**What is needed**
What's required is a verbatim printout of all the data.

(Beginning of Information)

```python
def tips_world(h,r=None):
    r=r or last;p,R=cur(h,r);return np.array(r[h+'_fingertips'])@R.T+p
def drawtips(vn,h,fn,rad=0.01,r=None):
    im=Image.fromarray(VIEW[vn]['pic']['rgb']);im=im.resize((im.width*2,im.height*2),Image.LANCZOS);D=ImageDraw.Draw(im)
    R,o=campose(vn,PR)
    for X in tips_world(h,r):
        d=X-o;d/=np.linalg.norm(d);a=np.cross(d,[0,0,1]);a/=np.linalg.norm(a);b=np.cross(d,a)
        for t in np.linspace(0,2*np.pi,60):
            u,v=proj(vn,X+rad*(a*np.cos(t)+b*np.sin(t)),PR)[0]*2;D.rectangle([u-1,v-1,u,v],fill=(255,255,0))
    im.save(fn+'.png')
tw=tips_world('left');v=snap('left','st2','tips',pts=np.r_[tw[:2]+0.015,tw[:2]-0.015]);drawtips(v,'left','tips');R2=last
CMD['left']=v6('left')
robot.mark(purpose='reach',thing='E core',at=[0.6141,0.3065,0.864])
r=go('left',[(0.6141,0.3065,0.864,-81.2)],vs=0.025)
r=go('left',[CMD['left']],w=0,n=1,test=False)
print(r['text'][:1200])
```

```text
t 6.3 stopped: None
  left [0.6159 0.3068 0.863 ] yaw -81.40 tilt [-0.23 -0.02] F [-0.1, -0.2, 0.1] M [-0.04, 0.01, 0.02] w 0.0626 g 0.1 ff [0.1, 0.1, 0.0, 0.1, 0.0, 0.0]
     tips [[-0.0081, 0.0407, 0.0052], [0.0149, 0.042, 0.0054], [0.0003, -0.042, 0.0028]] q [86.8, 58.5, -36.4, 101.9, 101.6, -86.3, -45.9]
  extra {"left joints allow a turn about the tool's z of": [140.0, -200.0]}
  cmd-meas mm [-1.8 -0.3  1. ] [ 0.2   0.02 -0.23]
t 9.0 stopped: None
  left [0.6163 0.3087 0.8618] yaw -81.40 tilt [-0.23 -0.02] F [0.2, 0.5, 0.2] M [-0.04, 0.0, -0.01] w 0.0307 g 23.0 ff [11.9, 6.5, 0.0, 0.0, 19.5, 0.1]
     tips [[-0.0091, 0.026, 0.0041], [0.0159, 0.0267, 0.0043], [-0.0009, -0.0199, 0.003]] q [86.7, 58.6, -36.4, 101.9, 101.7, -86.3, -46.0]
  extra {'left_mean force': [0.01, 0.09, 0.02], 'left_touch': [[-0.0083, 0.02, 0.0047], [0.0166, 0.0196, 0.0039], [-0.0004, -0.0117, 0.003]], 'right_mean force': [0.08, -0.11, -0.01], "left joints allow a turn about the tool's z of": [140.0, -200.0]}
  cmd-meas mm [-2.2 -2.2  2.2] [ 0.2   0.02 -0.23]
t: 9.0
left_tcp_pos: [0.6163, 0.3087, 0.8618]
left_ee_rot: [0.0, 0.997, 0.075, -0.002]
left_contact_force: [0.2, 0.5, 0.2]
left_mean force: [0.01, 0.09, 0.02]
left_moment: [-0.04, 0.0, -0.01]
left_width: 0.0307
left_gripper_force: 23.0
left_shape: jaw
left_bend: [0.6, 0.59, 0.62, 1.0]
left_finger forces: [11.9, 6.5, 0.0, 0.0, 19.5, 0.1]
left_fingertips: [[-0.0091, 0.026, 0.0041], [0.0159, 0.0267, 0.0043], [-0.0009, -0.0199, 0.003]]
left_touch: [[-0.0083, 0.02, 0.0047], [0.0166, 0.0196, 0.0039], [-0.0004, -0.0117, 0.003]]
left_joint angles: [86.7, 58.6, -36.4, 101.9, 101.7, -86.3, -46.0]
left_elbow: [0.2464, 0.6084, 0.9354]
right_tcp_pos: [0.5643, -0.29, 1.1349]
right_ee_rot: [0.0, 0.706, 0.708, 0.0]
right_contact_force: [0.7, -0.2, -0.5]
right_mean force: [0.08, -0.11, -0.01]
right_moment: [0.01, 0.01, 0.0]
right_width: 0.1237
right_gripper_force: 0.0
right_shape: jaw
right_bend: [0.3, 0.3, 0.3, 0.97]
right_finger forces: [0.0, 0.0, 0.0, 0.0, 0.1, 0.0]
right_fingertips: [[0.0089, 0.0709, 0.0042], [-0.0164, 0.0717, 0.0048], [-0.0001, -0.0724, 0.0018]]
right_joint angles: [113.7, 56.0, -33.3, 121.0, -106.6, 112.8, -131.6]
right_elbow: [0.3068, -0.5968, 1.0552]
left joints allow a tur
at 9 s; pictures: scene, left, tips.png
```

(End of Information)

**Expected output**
```python
def tips_world(h,r=None):
    r=r or last;p,R=cur(h,r);return np.array(r[h+'_fingertips'])@R.T+p
def drawtips(vn,h,fn,rad=0.01,r=None):
    im=Image.fromarray(VIEW[vn]['pic']['rgb']);im=im.resize((im.width*2,im.height*2),Image.LANCZOS);D=ImageDraw.Draw(im)
    R,o=campose(vn,PR)
    for X in tips_world(h,r):
        d=X-o;d/=np.linalg.norm(d);a=np.cross(d,[0,0,1]);a/=np.linalg.norm(a);b=np.cross(d,a)
        for t in np.linspace(0,2*np.pi,60):
            u,v=proj(vn,X+rad*(a*np.cos(t)+b*np.sin(t)),PR)[0]*2;D.rectangle([u-1,v-1,u,v],fill=(255,255,0))
    im.save(fn+'.png')
tw=tips_world('left');v=snap('left','st2','tips',pts=np.r_[tw[:2]+0.015,tw[:2]-0.015]);drawtips(v,'left','tips');R2=last
CMD['left']=v6('left')
robot.mark(purpose='reach',thing='E core',at=[0.6141,0.3065,0.864])
r=go('left',[(0.6141,0.3065,0.864,-81.2)],vs=0.025)
r=go('left',[CMD['left']],w=0,n=1,test=False)
print(r['text'][:1200])
```

```text
t 6.3 stopped: None
  left [0.6159 0.3068 0.863 ] yaw -81.40 tilt [-0.23 -0.02] F [-0.1, -0.2, 0.1] M [-0.04, 0.01, 0.02] w 0.0626 g 0.1 ff [0.1, 0.1, 0.0, 0.1, 0.0, 0.0]
     tips [[-0.0081, 0.0407, 0.0052], [0.0149, 0.042, 0.0054], [0.0003, -0.042, 0.0028]] q [86.8, 58.5, -36.4, 101.9, 101.6, -86.3, -45.9]
  extra {"left joints allow a turn about the tool's z of": [140.0, -200.0]}
  cmd-meas mm [-1.8 -0.3  1. ] [ 0.2   0.02 -0.23]
t 9.0 stopped: None
  left [0.6163 0.3087 0.8618] yaw -81.40 tilt [-0.23 -0.02] F [0.2, 0.5, 0.2] M [-0.04, 0.0, -0.01] w 0.0307 g 23.0 ff [11.9, 6.5, 0.0, 0.0, 19.5, 0.1]
     tips [[-0.0091, 0.026, 0.0041], [0.0159, 0.0267, 0.0043], [-0.0009, -0.0199, 0.003]] q [86.7, 58.6, -36.4, 101.9, 101.7, -86.3, -46.0]
  extra {'left_mean force': [0.01, 0.09, 0.02], 'left_touch': [[-0.0083, 0.02, 0.0047], [0.0166, 0.0196, 0.0039], [-0.0004, -0.0117, 0.003]], 'right_mean force': [0.08, -0.11, -0.01], "left joints allow a turn about the tool's z of": [140.0, -200.0]}
  cmd-meas mm [-2.2 -2.2  2.2] [ 0.2   0.02 -0.23]
t: 9.0
left_tcp_pos: [0.6163, 0.3087, 0.8618]
left_ee_rot: [0.0, 0.997, 0.075, -0.002]
left_contact_force: [0.2, 0.5, 0.2]
left_mean force: [0.01, 0.09, 0.02]
left_moment: [-0.04, 0.0, -0.01]
left_width: 0.0307
left_gripper_force: 23.0
left_shape: jaw
left_bend: [0.6, 0.59, 0.62, 1.0]
left_finger forces: [11.9, 6.5, 0.0, 0.0, 19.5, 0.1]
left_fingertips: [[-0.0091, 0.026, 0.0041], [0.0159, 0.0267, 0.0043], [-0.0009, -0.0199, 0.003]]
left_touch: [[-0.0083, 0.02, 0.0047], [0.0166, 0.0196, 0.0039], [-0.0004, -0.0117, 0.003]]
left_joint angles: [86.7, 58.6, -36.4, 101.9, 101.7, -86.3, -46.0]
left_elbow: [0.2464, 0.6084, 0.9354]
right_tcp_pos: [0.5643, -0.29, 1.1349]
right_ee_rot: [0.0, 0.706, 0.708, 0.0]
right_contact_force: [0.7, -0.2, -0.5]
right_mean force: [0.08, -0.11, -0.01]
right_moment: [0.01, 0.01, 0.0]
right_width: 0.1237
right_gripper_force: 0.0
right_shape: jaw
right_bend: [0.3, 0.3, 0.3, 0.97]
right_finger forces: [0.0, 0.0, 0.0, 0.0, 0.1, 0.0]
right_fingertips: [[0.0089, 0.0709, 0.0042], [-0.0164, 0.0717, 0.0048], [-0.0001, -0.0724, 0.0018]]
right_joint angles: [113.7, 56.0, -33.3, 121.0, -106.6, 112.8, -131.6]
right_elbow: [0.3068, -0.5968, 1.0552]
left joints allow a tur
at 9 s; pictures: scene, left, tips.png
```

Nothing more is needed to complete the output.